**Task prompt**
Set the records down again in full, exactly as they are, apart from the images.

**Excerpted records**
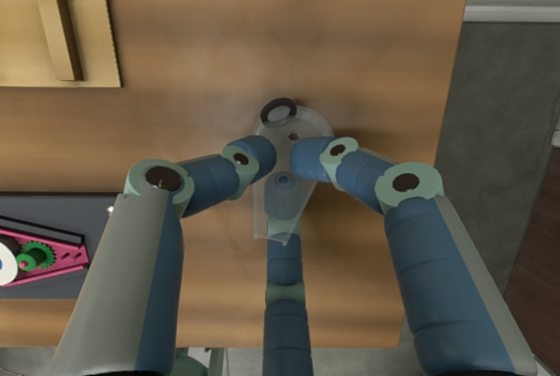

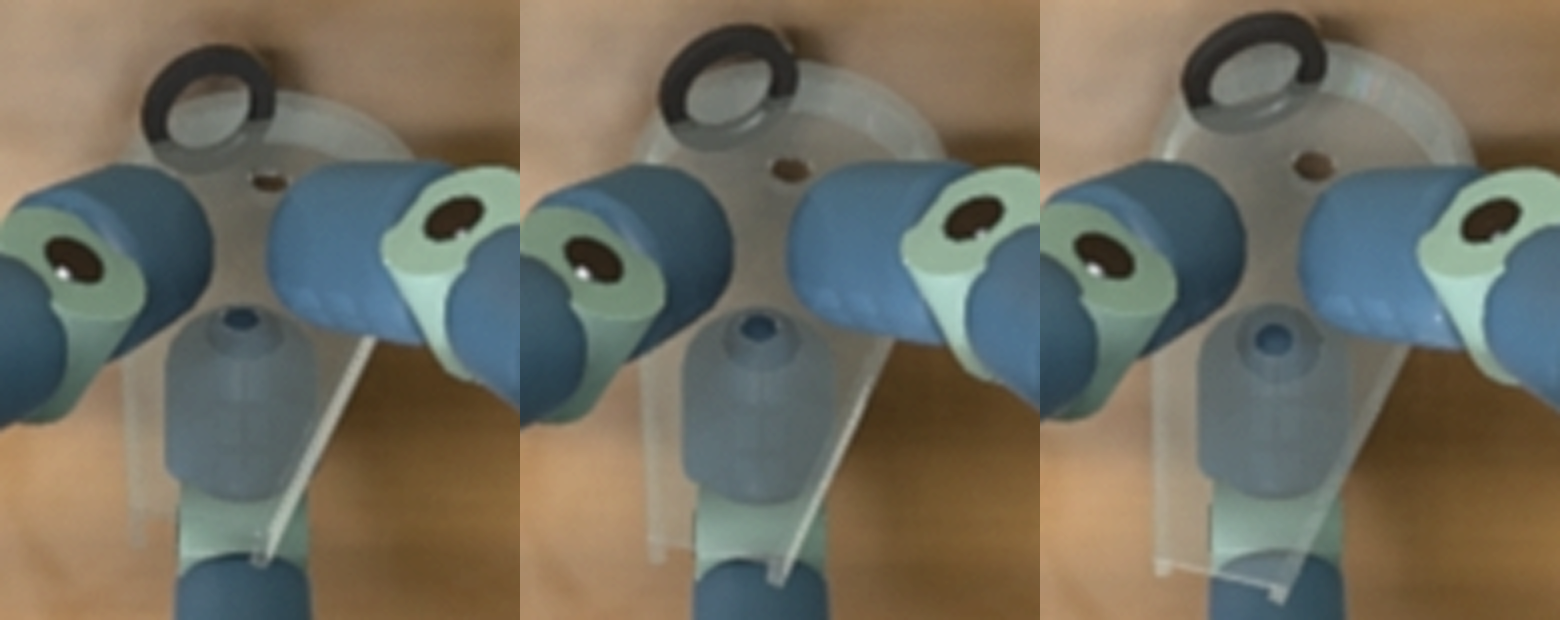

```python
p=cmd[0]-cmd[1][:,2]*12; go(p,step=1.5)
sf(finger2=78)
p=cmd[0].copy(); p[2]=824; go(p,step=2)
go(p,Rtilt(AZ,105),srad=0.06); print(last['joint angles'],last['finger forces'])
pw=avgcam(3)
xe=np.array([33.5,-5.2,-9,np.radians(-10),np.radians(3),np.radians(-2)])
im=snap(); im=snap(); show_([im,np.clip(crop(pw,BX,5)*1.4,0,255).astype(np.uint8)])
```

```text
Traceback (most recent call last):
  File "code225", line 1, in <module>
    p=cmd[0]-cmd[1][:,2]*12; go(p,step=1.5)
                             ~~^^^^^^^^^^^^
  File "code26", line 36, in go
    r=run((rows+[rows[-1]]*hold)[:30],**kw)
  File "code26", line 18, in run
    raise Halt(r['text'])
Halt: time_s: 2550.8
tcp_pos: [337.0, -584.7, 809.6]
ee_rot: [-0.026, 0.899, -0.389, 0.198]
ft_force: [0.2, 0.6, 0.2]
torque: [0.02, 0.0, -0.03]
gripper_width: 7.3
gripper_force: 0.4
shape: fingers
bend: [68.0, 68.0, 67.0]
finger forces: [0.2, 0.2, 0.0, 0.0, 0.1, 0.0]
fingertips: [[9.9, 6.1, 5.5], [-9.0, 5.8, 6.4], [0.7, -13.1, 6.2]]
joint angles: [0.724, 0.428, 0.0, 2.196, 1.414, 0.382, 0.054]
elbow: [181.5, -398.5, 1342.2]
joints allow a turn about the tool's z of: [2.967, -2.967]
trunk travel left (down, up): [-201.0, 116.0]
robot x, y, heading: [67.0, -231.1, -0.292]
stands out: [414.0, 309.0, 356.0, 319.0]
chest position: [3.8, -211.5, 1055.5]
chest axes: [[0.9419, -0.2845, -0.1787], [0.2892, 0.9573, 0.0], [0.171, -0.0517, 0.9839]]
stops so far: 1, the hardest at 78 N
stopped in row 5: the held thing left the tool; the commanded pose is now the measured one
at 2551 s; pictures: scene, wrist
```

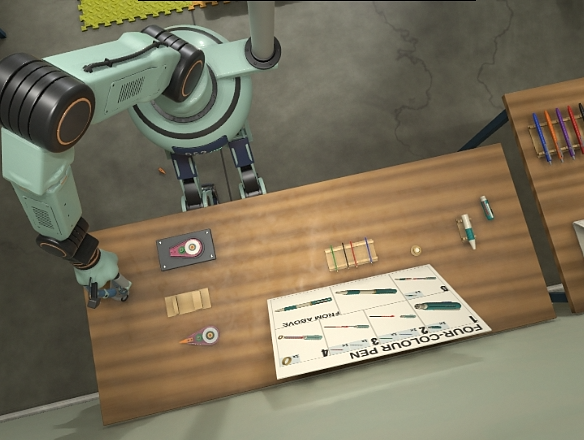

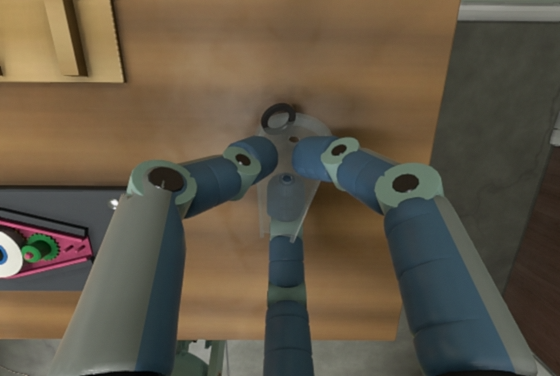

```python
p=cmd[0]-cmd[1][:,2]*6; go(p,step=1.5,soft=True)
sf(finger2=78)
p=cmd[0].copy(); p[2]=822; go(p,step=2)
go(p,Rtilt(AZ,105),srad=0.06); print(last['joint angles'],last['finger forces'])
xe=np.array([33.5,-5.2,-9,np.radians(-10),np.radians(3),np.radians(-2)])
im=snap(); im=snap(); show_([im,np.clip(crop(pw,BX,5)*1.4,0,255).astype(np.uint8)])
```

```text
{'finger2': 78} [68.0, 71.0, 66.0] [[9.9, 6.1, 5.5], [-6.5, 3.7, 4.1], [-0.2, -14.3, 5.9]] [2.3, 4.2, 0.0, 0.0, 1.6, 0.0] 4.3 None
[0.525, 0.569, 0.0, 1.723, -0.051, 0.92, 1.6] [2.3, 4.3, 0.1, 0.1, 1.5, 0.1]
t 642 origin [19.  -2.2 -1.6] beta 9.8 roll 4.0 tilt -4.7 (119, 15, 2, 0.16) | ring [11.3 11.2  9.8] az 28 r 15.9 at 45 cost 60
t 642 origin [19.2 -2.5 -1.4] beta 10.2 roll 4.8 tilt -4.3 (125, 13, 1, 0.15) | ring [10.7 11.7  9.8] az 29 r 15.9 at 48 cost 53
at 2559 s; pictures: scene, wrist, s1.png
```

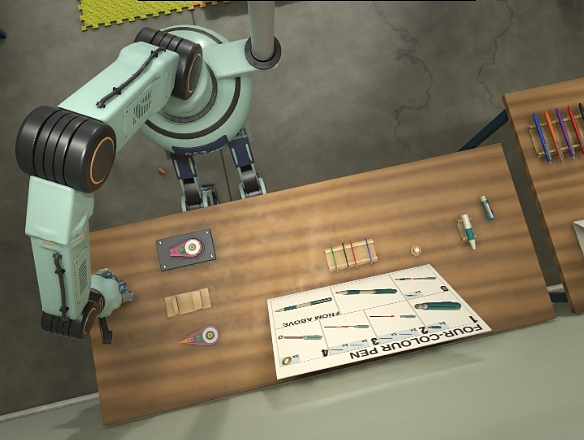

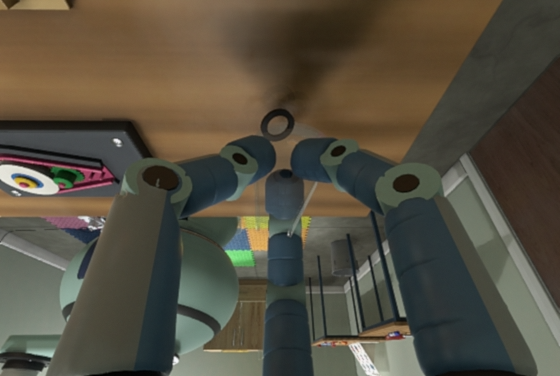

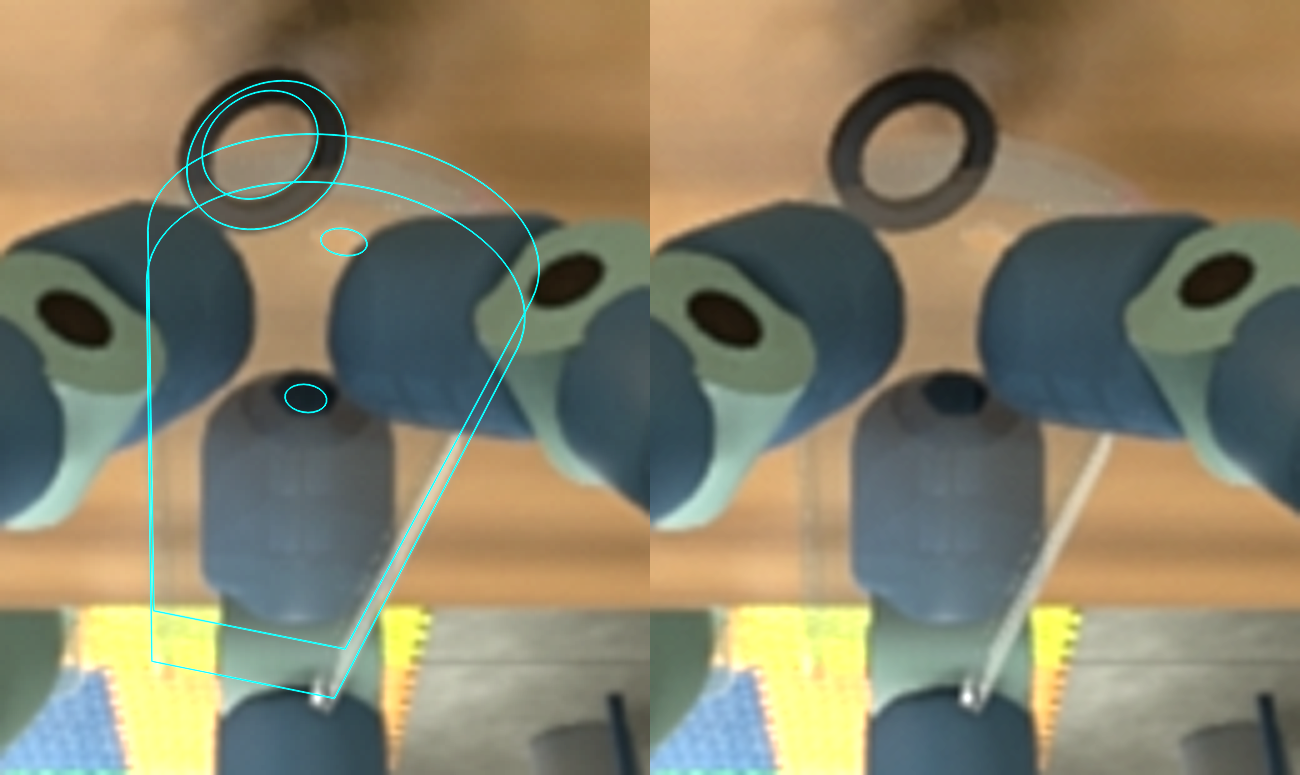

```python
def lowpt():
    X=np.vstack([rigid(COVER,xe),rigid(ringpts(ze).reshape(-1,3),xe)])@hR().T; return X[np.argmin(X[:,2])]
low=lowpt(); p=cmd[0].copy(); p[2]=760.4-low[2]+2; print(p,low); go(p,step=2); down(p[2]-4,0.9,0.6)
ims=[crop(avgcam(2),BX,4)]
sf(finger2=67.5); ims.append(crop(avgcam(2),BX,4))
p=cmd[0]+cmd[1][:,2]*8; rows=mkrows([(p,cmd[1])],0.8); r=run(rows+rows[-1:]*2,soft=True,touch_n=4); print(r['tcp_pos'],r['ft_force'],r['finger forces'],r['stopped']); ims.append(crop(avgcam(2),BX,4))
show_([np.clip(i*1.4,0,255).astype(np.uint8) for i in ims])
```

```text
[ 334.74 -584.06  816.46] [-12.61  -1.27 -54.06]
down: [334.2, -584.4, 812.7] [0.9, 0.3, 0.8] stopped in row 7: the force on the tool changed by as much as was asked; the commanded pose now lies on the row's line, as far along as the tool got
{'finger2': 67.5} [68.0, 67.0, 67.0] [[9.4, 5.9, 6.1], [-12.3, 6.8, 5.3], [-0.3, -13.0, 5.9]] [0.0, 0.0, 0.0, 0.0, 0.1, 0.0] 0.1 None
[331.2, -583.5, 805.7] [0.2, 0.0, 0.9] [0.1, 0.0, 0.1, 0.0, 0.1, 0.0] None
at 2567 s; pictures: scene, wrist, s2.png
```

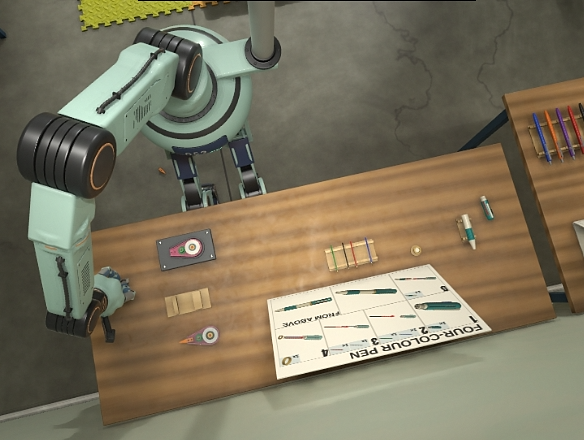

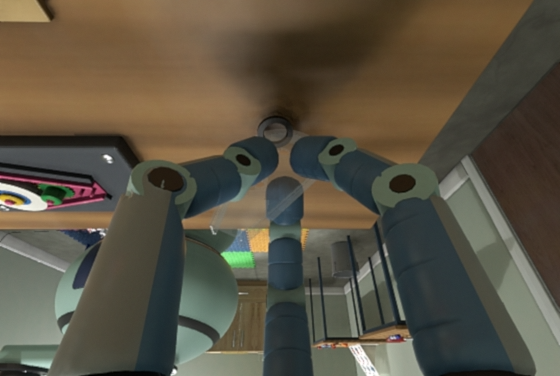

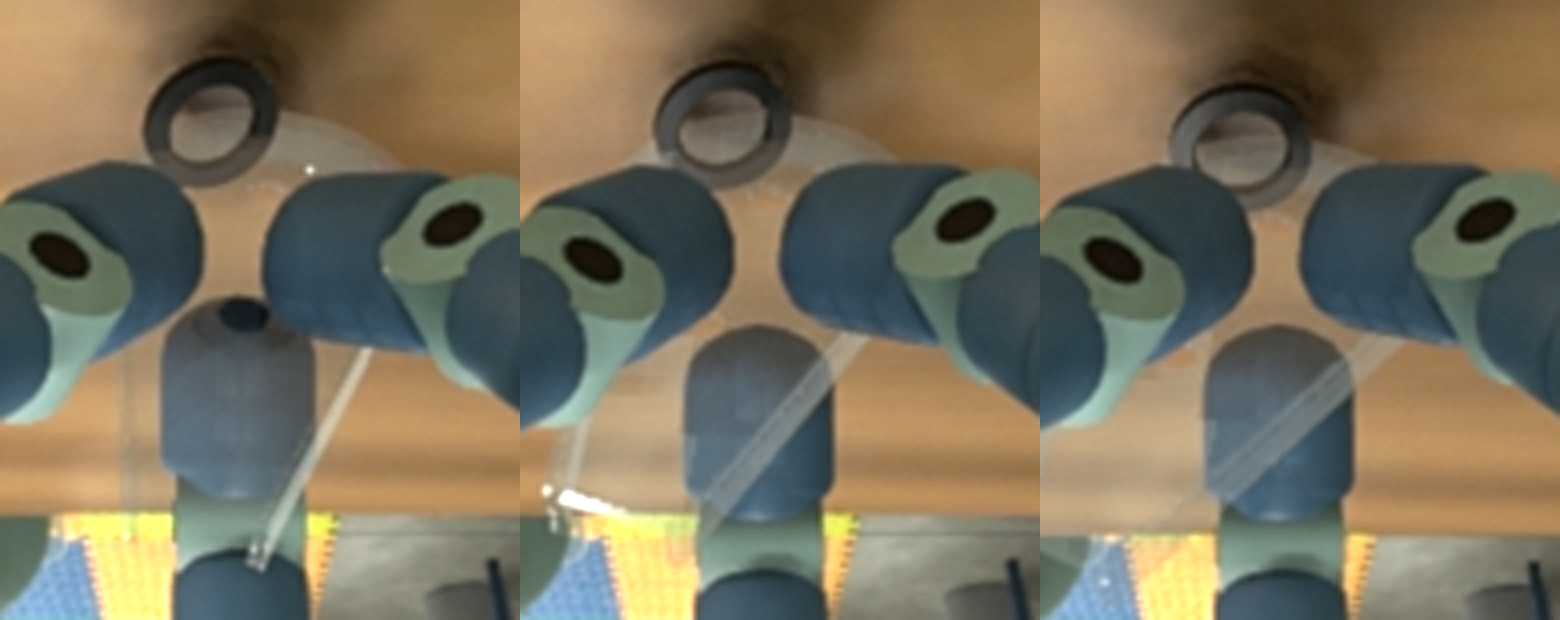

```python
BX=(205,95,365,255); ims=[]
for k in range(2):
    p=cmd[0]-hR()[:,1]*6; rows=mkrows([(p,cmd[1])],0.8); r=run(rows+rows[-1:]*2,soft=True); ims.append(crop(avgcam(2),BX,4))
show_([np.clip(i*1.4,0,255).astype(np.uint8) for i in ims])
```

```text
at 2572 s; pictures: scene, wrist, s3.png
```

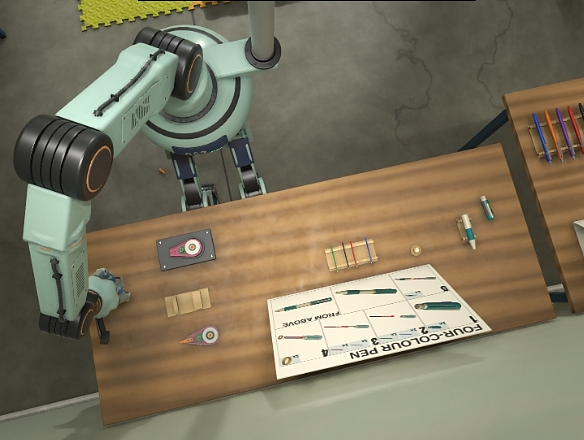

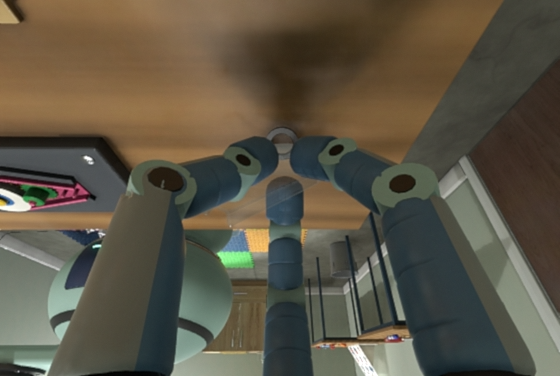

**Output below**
```python
p=cmd[0]-cmd[1][:,2]*12; go(p,step=1.5)
sf(finger2=78)
p=cmd[0].copy(); p[2]=824; go(p,step=2)
go(p,Rtilt(AZ,105),srad=0.06); print(last['joint angles'],last['finger forces'])
pw=avgcam(3)
xe=np.array([33.5,-5.2,-9,np.radians(-10),np.radians(3),np.radians(-2)])
im=snap(); im=snap(); show_([im,np.clip(crop(pw,BX,5)*1.4,0,255).astype(np.uint8)])
```

```text
Traceback (most recent call last):
  File "code225", line 1, in <module>
    p=cmd[0]-cmd[1][:,2]*12; go(p,step=1.5)
                             ~~^^^^^^^^^^^^
  File "code26", line 36, in go
    r=run((rows+[rows[-1]]*hold)[:30],**kw)
  File "code26", line 18, in run
    raise Halt(r['text'])
Halt: time_s: 2550.8
tcp_pos: [337.0, -584.7, 809.6]
ee_rot: [-0.026, 0.899, -0.389, 0.198]
ft_force: [0.2, 0.6, 0.2]
torque: [0.02, 0.0, -0.03]
gripper_width: 7.3
gripper_force: 0.4
shape: fingers
bend: [68.0, 68.0, 67.0]
finger forces: [0.2, 0.2, 0.0, 0.0, 0.1, 0.0]
fingertips: [[9.9, 6.1, 5.5], [-9.0, 5.8, 6.4], [0.7, -13.1, 6.2]]
joint angles: [0.724, 0.428, 0.0, 2.196, 1.414, 0.382, 0.054]
elbow: [181.5, -398.5, 1342.2]
joints allow a turn about the tool's z of: [2.967, -2.967]
trunk travel left (down, up): [-201.0, 116.0]
robot x, y, heading: [67.0, -231.1, -0.292]
stands out: [414.0, 309.0, 356.0, 319.0]
chest position: [3.8, -211.5, 1055.5]
chest axes: [[0.9419, -0.2845, -0.1787], [0.2892, 0.9573, 0.0], [0.171, -0.0517, 0.9839]]
stops so far: 1, the hardest at 78 N
stopped in row 5: the held thing left the tool; the commanded pose is now the measured one
at 2551 s; pictures: scene, wrist
```



```python
p=cmd[0]-cmd[1][:,2]*6; go(p,step=1.5,soft=True)
sf(finger2=78)
p=cmd[0].copy(); p[2]=822; go(p,step=2)
go(p,Rtilt(AZ,105),srad=0.06); print(last['joint angles'],last['finger forces'])
xe=np.array([33.5,-5.2,-9,np.radians(-10),np.radians(3),np.radians(-2)])
im=snap(); im=snap(); show_([im,np.clip(crop(pw,BX,5)*1.4,0,255).astype(np.uint8)])
```

```text
{'finger2': 78} [68.0, 71.0, 66.0] [[9.9, 6.1, 5.5], [-6.5, 3.7, 4.1], [-0.2, -14.3, 5.9]] [2.3, 4.2, 0.0, 0.0, 1.6, 0.0] 4.3 None
[0.525, 0.569, 0.0, 1.723, -0.051, 0.92, 1.6] [2.3, 4.3, 0.1, 0.1, 1.5, 0.1]
t 642 origin [19.  -2.2 -1.6] beta 9.8 roll 4.0 tilt -4.7 (119, 15, 2, 0.16) | ring [11.3 11.2  9.8] az 28 r 15.9 at 45 cost 60
t 642 origin [19.2 -2.5 -1.4] beta 10.2 roll 4.8 tilt -4.3 (125, 13, 1, 0.15) | ring [10.7 11.7  9.8] az 29 r 15.9 at 48 cost 53
at 2559 s; pictures: scene, wrist, s1.png
```




```python
def lowpt():
    X=np.vstack([rigid(COVER,xe),rigid(ringpts(ze).reshape(-1,3),xe)])@hR().T; return X[np.argmin(X[:,2])]
low=lowpt(); p=cmd[0].copy(); p[2]=760.4-low[2]+2; print(p,low); go(p,step=2); down(p[2]-4,0.9,0.6)
ims=[crop(avgcam(2),BX,4)]
sf(finger2=67.5); ims.append(crop(avgcam(2),BX,4))
p=cmd[0]+cmd[1][:,2]*8; rows=mkrows([(p,cmd[1])],0.8); r=run(rows+rows[-1:]*2,soft=True,touch_n=4); print(r['tcp_pos'],r['ft_force'],r['finger forces'],r['stopped']); ims.append(crop(avgcam(2),BX,4))
show_([np.clip(i*1.4,0,255).astype(np.uint8) for i in ims])
```

```text
[ 334.74 -584.06  816.46] [-12.61  -1.27 -54.06]
down: [334.2, -584.4, 812.7] [0.9, 0.3, 0.8] stopped in row 7: the force on the tool changed by as much as was asked; the commanded pose now lies on the row's line, as far along as the tool got
{'finger2': 67.5} [68.0, 67.0, 67.0] [[9.4, 5.9, 6.1], [-12.3, 6.8, 5.3], [-0.3, -13.0, 5.9]] [0.0, 0.0, 0.0, 0.0, 0.1, 0.0] 0.1 None
[331.2, -583.5, 805.7] [0.2, 0.0, 0.9] [0.1, 0.0, 0.1, 0.0, 0.1, 0.0] None
at 2567 s; pictures: scene, wrist, s2.png
```




```python
BX=(205,95,365,255); ims=[]
for k in range(2):
    p=cmd[0]-hR()[:,1]*6; rows=mkrows([(p,cmd[1])],0.8); r=run(rows+rows[-1:]*2,soft=True); ims.append(crop(avgcam(2),BX,4))
show_([np.clip(i*1.4,0,255).astype(np.uint8) for i in ims])
```

```text
at 2572 s; pictures: scene, wrist, s3.png
```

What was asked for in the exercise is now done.